奥様を含め語学が堪能ですし、海外のアートや文化についても造詣が深くていらっしゃる。そんな靴磨き店はここしかないのではと思うばかり。海外からのゲストを連れて行くのも新たな日本の体験として喜んでもらえるのではないでしょうか。

近くにお勤めの方・お住まいの方

前述の通り、大阪のオフィス街に位置していますし、靱公園などマンションが立ち並ぶエリアからも程近いので、日々の業務で疲れ切った革靴を癒しにくるのも一興です。近くに美味しい飲食店も多いので、立ち寄った流れで食事をして帰るも良し、時間がなければ預けてしまって会社帰りにピックアップしても良し。好立地、かつ趣ある建物に入っているので誰かに話したくなる素敵な体験が増えると思いますよ。

出張、商談前に立ち寄って

TWTG さんは、ビジネスマンとして、当たり前の習慣として身だしなみを整え、気持ちも整えに来られるお客様が多いのではないかと思います。一流のサービスとは何か、それはお店が入る建物に一歩足を踏み入れたところから拘りと妥協のない姿勢を感じ取れます。前途の通り石見さんに磨いてもらった靴を履くと気合い(仕事)スイッチが入ります。大切な商談の前に心を落ち着かせ気合を入れ、験を担ぎに訪れるのがおすすめです。
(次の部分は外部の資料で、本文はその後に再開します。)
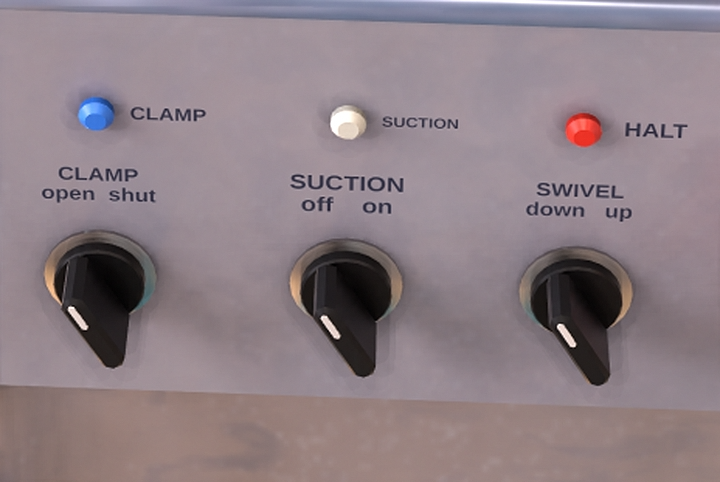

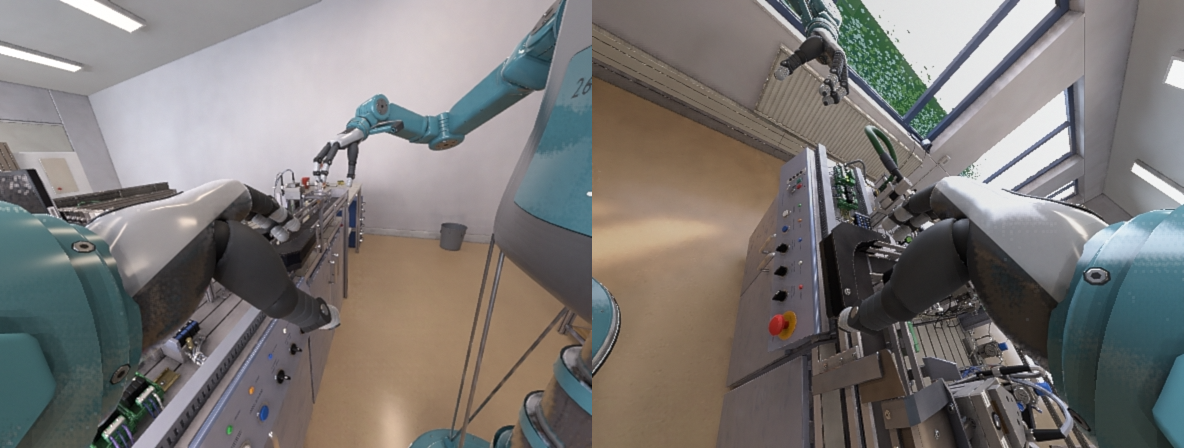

その後の商談が絶対上手くいく無敵な気持ちになります。ビジネスマンにとっての神社になる日も近いかも!?

そもそもの革靴好きの方

私が紹介するまでもありませんが、石見さんの受賞歴や取材歴は数知れず。その体験や様々な靴用品、監修したスーツや革靴などなど、ベーシックなところからマニアックな話が存分に楽しめます。多分1回だと吸収しきれないと思うくらいの情報量です。そんな情報の海に溺れる週末というのもこれまた素晴らしいひと時だと思うわけです。素敵なお店の雰囲気からちょっと敷居が高いように感じる方もいらっしゃるかもしれません。でもね、私も大好きな奥様が会話の要所要所で石見さんの意外な一面をちょいちょい引き出してくれるので、いろんな発見があって楽し

受賞トロフィーや開発、セレクトした商品がずらりと並ぶショーケース

珍品、もとい世界的に貴重なラストなど。ここでしか見れない、聞けないストーリーは是非お店で


ちょっとお高い靴を買ったから良いメンテナンスを受けたい、という人がまず選ぶお店がTWTGだと思います。ただ、私としては靴磨きに興味を持ち始めた方や、日常づかいでガシガシ革靴を履くビジネスマンにこそオススメしたいお店です。安定した超高品質を体感できる
もうすぐ100年を迎えるレトロな建物でモダンな靴磨きを体験する、ちょっと変わったギャップのある体験をしてみるのはいかがでしょうか。